- IATA: none; ICAO: SBJC;

Summary
- Airport type: Defunct
- Operator: Infraero (1980–2021)
- Serves: Belém
- Closed: 31 December 2021; 4 years ago
- Time zone: Time in Brazil (UTC−03:00)
- Elevation AMSL: 16 m / 52 ft
- Coordinates: 01°24′54″S 048°27′32″W﻿ / ﻿1.41500°S 48.45889°W

Map
- SBJC Location in Brazil SBJC SBJC (Brazil)

Runways
| Direction | Length |  | Surface |
| m | ft |
| 16/34 | 1,106 | 3,629 | Asphalt (closed) |

Statistics (2021)
- Passengers: 10,847 ▲48%
- Aircraft Operations: 6,202 ▼52%
- Metric tonnes of cargo: 7 ▼56%
- Statistics: Infraero Source: ANAC

= Protásio de Oliveira Airport =

Brigadeiro Protásio de Oliveira Airport , formerly called Júlio César Airport, was an airport, operated by Infraero, located 18 km from downtown, serving Belém, Brazil.
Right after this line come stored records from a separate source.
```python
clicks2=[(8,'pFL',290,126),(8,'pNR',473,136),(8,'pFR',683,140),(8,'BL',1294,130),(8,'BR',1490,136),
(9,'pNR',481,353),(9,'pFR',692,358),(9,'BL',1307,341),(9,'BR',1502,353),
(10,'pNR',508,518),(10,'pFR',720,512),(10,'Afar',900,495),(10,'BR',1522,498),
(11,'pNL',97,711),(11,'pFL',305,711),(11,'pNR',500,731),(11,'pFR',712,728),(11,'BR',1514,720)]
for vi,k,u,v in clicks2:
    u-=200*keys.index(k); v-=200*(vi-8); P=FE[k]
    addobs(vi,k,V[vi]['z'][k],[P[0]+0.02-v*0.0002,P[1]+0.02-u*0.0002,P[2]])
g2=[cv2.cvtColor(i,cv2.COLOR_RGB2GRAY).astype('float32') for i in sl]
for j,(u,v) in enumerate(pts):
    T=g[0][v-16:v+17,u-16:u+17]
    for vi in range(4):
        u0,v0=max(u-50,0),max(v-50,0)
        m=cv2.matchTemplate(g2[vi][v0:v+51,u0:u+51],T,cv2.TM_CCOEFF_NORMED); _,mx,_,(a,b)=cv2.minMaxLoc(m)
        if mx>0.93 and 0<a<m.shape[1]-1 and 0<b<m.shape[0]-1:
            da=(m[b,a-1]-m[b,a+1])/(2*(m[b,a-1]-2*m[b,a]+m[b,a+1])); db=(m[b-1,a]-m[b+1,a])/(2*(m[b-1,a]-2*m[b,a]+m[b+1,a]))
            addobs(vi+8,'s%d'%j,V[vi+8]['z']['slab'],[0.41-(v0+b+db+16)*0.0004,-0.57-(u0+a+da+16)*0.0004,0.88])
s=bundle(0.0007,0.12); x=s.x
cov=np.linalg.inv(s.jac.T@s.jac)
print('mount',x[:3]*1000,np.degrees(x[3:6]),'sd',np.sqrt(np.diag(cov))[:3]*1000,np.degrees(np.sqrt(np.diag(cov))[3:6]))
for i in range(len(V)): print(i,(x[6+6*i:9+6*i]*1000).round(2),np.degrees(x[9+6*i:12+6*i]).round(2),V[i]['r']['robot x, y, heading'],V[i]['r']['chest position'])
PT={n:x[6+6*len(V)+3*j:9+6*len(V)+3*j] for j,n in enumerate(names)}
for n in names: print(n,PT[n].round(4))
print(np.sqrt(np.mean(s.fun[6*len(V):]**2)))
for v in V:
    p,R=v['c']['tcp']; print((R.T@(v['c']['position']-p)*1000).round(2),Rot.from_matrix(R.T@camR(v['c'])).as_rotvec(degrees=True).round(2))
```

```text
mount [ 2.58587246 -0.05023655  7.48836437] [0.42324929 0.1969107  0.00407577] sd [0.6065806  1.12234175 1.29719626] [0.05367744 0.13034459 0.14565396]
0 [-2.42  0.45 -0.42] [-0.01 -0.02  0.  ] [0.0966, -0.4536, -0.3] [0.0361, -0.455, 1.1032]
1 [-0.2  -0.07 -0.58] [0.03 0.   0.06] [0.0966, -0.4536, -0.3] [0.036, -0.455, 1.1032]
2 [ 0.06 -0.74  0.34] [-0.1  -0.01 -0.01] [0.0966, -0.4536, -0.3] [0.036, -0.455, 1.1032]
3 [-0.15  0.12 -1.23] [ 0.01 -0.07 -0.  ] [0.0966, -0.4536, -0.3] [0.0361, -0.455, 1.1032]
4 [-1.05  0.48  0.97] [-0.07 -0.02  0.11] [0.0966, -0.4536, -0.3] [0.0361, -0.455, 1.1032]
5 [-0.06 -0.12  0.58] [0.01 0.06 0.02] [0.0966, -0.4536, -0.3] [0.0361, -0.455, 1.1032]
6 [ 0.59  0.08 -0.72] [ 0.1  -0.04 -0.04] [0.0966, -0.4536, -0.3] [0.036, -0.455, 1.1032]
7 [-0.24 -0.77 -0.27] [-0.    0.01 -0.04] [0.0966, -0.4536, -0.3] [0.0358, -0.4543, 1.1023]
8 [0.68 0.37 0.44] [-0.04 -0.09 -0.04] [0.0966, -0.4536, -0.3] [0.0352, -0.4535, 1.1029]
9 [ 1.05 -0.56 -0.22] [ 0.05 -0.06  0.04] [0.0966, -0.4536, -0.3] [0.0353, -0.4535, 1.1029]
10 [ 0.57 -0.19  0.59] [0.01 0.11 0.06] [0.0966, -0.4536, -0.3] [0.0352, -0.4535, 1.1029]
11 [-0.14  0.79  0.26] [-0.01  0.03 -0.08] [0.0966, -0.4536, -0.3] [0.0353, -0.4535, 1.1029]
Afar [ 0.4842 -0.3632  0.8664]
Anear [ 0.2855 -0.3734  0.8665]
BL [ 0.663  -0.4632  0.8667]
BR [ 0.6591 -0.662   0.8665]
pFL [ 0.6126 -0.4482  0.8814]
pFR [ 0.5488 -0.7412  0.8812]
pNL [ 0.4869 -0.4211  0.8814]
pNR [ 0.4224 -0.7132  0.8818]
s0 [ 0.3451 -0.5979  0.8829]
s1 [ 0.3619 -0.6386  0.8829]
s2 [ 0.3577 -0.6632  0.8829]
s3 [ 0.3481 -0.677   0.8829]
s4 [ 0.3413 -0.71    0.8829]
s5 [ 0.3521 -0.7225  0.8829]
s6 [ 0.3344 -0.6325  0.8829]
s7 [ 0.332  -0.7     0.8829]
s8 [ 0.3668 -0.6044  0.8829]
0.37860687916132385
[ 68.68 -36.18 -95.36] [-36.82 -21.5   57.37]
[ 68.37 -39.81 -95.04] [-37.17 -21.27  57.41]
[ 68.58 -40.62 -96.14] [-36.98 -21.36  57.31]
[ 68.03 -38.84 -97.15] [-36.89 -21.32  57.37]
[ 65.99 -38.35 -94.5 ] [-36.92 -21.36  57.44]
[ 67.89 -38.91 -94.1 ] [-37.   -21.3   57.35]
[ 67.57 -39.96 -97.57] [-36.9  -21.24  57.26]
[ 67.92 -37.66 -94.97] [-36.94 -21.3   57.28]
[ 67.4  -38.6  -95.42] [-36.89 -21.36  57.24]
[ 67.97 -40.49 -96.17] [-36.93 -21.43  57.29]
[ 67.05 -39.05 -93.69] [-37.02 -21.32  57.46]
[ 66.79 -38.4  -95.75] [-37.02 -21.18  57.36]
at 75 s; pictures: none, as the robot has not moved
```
Since 14 April 2010, it was named after Protásio Lopes de Oliveira (1923–2003) former president of Infraero and commander of the 1st Regional Air Force (I COMAR).

==History==
The airport was opened in 1936 as a military airfield. In 1937 the Flying School of Pará also established itself on the premises. The airport remained dedicated to military and instruction operations until 1976, when it was converted for public use with the name of Júlio César Airport, after the neighborhood where it is located.

In 1980 administration was transferred to Infraero and it was dedicated to general aviation.

On 4 March 2021 plans to close the airport were announced. The site was converted into a park and its general aviation operations were transferred to Val-de-Cans International Airport. The airport was closed on 31 December 2021. At the time of its closure no scheduled flights operated at this airport.

It served to host the 2025 United Nations Climate Change Conference.